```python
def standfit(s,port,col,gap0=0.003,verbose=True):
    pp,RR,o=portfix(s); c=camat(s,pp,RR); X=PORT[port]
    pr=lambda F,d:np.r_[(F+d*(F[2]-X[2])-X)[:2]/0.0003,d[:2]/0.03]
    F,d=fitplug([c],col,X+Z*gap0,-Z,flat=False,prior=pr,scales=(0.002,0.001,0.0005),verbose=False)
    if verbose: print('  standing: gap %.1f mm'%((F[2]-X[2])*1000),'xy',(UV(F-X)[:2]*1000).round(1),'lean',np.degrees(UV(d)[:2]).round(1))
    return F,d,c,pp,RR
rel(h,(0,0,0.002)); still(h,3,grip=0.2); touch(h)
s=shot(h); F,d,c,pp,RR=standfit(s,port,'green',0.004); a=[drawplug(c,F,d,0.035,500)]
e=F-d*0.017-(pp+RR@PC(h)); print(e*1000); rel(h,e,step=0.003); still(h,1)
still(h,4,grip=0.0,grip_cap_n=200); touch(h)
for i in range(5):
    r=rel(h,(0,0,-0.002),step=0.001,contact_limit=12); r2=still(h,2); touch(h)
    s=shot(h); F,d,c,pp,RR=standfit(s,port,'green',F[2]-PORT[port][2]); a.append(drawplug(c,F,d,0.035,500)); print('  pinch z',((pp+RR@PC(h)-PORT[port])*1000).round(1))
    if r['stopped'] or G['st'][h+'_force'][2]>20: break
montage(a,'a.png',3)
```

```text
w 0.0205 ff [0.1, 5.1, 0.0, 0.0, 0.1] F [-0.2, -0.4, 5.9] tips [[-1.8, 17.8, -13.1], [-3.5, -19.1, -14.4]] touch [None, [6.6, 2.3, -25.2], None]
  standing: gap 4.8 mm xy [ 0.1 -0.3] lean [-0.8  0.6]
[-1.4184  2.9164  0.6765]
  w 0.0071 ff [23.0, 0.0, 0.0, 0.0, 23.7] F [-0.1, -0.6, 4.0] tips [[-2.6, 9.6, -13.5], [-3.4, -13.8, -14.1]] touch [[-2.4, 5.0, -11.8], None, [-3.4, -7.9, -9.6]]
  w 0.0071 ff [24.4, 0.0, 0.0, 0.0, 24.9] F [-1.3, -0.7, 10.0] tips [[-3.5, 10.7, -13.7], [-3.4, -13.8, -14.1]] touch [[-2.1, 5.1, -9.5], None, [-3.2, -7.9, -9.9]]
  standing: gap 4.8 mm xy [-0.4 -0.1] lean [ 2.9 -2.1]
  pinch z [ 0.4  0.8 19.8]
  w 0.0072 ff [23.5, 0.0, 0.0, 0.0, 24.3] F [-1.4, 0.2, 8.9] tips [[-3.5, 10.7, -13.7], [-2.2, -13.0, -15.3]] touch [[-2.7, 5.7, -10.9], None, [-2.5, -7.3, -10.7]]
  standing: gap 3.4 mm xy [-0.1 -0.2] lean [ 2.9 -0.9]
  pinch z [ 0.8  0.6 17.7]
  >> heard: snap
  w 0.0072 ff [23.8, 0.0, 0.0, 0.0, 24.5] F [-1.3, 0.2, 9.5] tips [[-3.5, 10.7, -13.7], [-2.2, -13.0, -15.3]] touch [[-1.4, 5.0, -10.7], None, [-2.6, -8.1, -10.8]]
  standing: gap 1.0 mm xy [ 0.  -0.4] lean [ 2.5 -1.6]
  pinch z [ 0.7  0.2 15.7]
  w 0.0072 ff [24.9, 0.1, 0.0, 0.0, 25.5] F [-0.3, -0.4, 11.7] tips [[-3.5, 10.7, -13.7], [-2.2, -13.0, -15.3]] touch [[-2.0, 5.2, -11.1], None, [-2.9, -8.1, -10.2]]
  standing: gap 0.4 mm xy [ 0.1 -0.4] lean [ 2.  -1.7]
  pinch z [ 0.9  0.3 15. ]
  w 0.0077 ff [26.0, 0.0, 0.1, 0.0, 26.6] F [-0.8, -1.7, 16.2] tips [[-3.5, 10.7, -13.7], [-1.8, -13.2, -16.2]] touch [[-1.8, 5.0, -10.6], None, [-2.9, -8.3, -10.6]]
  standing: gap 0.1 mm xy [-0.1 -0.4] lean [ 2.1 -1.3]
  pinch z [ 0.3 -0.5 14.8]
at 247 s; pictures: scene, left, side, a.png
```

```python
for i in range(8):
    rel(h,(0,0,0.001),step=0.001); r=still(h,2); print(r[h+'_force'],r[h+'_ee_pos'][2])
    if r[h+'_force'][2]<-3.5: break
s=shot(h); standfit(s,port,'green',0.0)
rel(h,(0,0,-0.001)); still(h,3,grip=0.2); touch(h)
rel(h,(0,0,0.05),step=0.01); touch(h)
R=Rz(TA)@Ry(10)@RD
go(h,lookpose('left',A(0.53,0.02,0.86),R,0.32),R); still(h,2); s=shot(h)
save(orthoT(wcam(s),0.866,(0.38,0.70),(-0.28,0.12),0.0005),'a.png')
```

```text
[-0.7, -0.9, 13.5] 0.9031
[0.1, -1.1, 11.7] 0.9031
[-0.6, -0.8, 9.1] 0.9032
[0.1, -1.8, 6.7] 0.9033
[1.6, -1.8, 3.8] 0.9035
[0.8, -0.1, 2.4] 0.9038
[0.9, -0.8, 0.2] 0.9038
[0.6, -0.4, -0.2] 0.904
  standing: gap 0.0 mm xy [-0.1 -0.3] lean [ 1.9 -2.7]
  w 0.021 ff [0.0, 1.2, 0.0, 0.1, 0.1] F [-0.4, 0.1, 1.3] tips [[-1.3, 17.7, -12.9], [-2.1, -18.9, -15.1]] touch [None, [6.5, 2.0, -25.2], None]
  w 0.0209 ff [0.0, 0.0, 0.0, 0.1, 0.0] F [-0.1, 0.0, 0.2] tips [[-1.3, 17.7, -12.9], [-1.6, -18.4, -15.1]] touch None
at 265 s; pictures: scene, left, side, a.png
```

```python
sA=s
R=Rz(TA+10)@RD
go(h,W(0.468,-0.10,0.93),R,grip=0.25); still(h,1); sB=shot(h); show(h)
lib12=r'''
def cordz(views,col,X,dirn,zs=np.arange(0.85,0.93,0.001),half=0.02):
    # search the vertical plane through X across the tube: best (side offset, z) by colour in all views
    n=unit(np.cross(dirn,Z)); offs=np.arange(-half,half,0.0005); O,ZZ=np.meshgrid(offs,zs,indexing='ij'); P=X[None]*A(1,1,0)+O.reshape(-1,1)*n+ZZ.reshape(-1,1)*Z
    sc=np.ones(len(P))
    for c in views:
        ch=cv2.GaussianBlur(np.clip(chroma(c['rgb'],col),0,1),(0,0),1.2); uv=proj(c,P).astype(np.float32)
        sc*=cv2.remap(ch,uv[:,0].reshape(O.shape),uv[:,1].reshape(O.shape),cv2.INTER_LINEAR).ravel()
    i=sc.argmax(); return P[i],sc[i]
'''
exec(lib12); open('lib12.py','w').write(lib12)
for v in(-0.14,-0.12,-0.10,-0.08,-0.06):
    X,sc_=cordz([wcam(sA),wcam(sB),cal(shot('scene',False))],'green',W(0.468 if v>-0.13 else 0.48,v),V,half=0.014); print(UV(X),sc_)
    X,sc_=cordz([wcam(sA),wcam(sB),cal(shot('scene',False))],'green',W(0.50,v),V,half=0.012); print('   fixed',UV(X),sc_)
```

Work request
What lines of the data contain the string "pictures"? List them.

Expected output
at 247 s; pictures: scene, left, side, a.png
at 265 s; pictures: scene, left, side, a.png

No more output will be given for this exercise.